I can only conclude that URA failed to make their case for a tax avoidance scheme evident in cleverly crafted Lease Agreements!
4. Court also ruled that payment of rent several months in advance and in a lumpsum does not make the outlay capital in nature. I concur.
It is my contention that the Lease Agreements that the court relied on for its decision were in form legally structured as an operating lease, but in substance, have the same economic effect as a sale on credit for the duration of the lease.
Just because an expenditure is structured as a recurrent expenditure does not necessarily make it a revenue expenditure.

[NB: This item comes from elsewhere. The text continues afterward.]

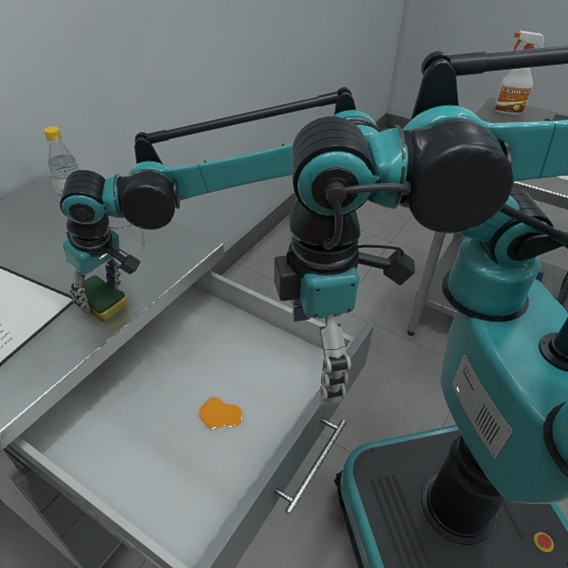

In substance, the lessors or land owners have effectively transferred the benefits and risks associated with ownership of the leased asset to the lessee while retaining legal title in the asset.
Substantially therefore, the entire leased asset effectively passes from the lessor to the lessee. In other words, the lessors transferred economic ownership of the asset to VIVO (the lessee) but retained legal ownership of the asset.
For tax purposes, the substance of the transaction gives rise to a capital expenditure which the court rightly stated would be treated as capital if the expenditure gave rise to an enduring benefit.
Just because legal title remains with the lessor does not, for tax purposes, preclude URA from recharacterising the transaction as a tax avoidance scheme!
On an unfortunate note (but good for tax avoidance planners) reliance by the Court on the form of a transaction which may be used to disguise the true nature of a transaction and thus alter its tax consequences opens up a pandoras box for abusive tax planning opportunities.
The general principles from other Jurisdictions, that have emerged for considering a transaction under the substance over form doctrine, prescribe the following:
a) That if the substance of a transaction agrees with its form, and no alternative exists for re-characterizing the transaction, the form of the transaction should be respected.
b) That if the substance of a transaction cannot be reconciled with its form, the form of the transaction should be disregarded.
c) That if the substance of a transaction agrees with its form, but the transaction could, with equal or less force, be re-characterized as having another substance, the form of the transaction should be respected.
d) That if the substance of a transaction arguably agrees with its form, but more reasonably does not agree with its form, the form of the transaction should be disregarded if challenged by the tax administration, unless the taxpayer has a business purpose to support the form of the transaction.
However, the form of the transaction should not be ignored if challenged by the taxpayer, unless there is proof to the contrary.